安奈 私が初めて『ベルばら』の舞台に立ったのは翌75年。私はオスカルを、榛名さんがアンドレを演じました。再演ということで呑気に構えていましたが、それでもそういったお手紙をもらったりして、母がすごく心配していた記憶があります。
榛名 それだけたくさんの方が注目していたということよね。
安奈 本当に。オスカルは普段は男装の麗人なんですが、途中で一度だけ女性の格好をして舞踏会で踊るシーンがあったんです。
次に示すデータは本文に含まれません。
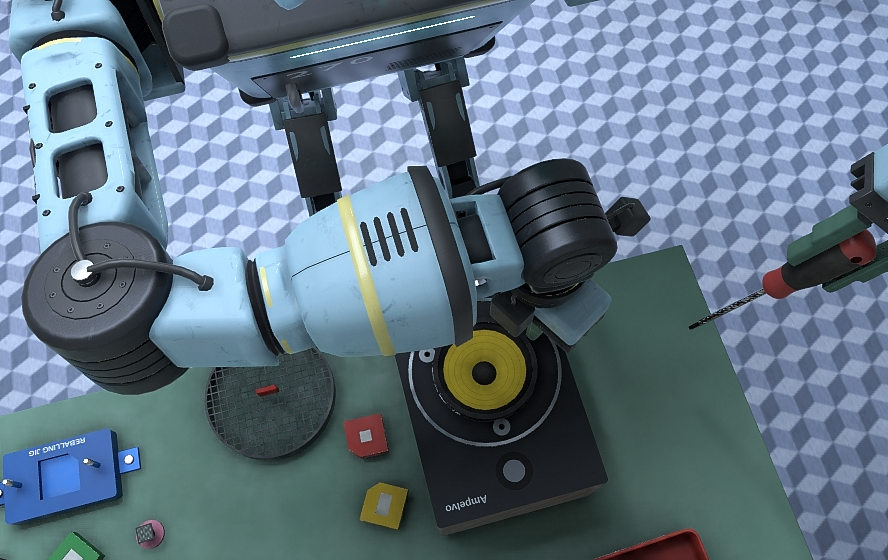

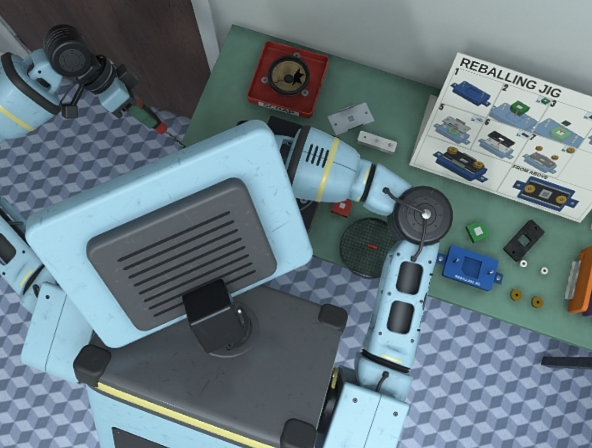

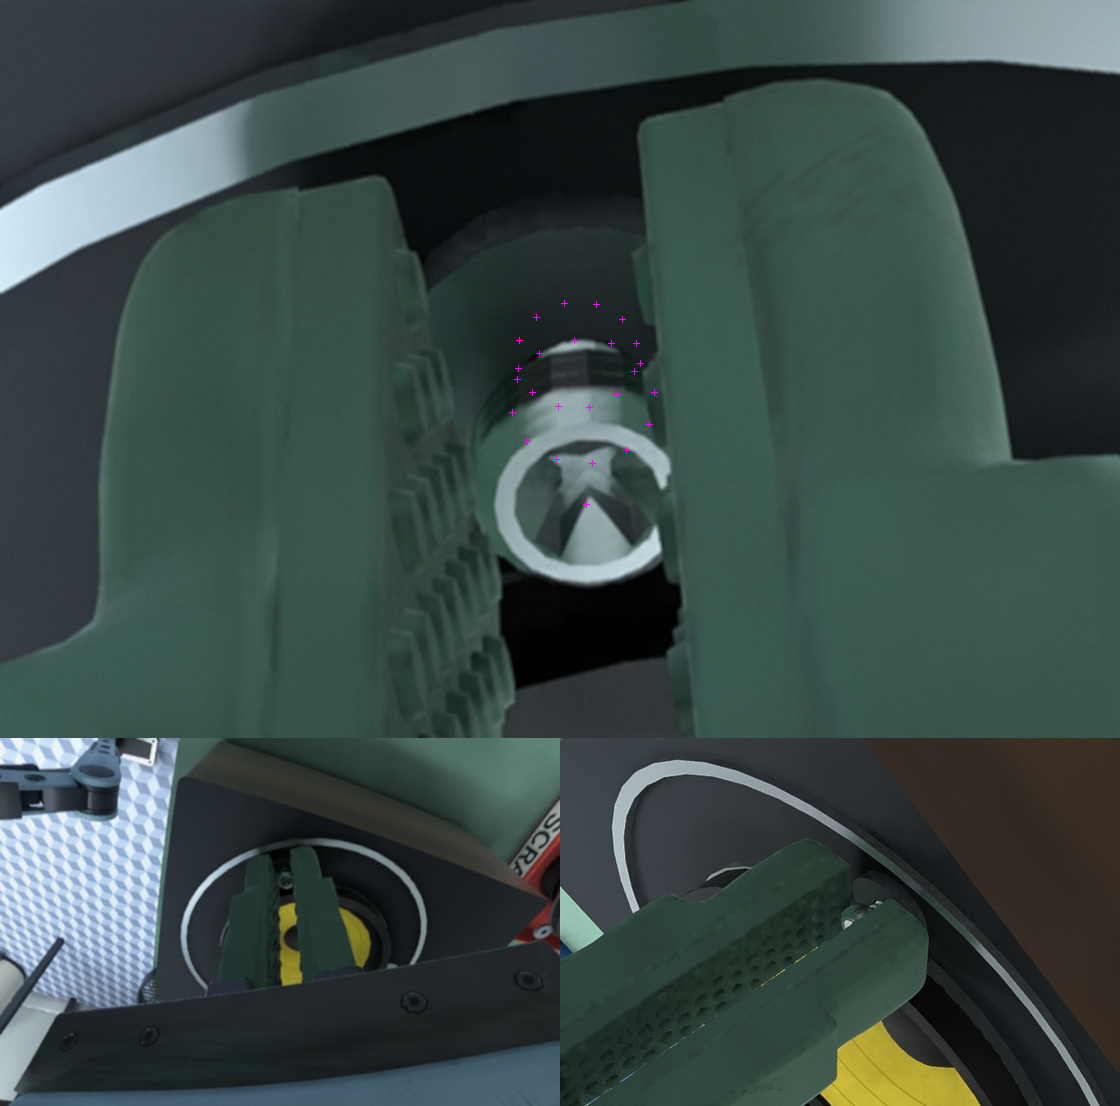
舞台初日、そのお姫様のようなドレスを着て花道から出て行った瞬間、「うおおぉ……」という、これまで聞いたこともない地鳴りのような声が超満員の劇場に広がって。
その時に初めて、「私はすごい舞台に立っているんだ」という自覚を持ったんです。あれはゾクッとしましたね。
榛名 初演ではマリー・アントワネットが中心で、再演ではオスカルとアンドレがフォーカスされ、熱狂がより高まったのね。ファンの年齢層も一気に広がって、小学生までもが来場するようになった。楽屋口では毎回、ファンの方がわんさか待っていました。
安奈 私など、警察官に両側から腕を掴まれた格好で劇場の外へ出て行きましたよ。私をガードしてくださっていたのですが、どう見ても犯人の連行。(笑)
榛名 東京で上演した時は、危ないからと楽屋口から先輩と一緒にタクシーに乗せられて、寮まで強制送還。本当にすごい盛り上がりでした。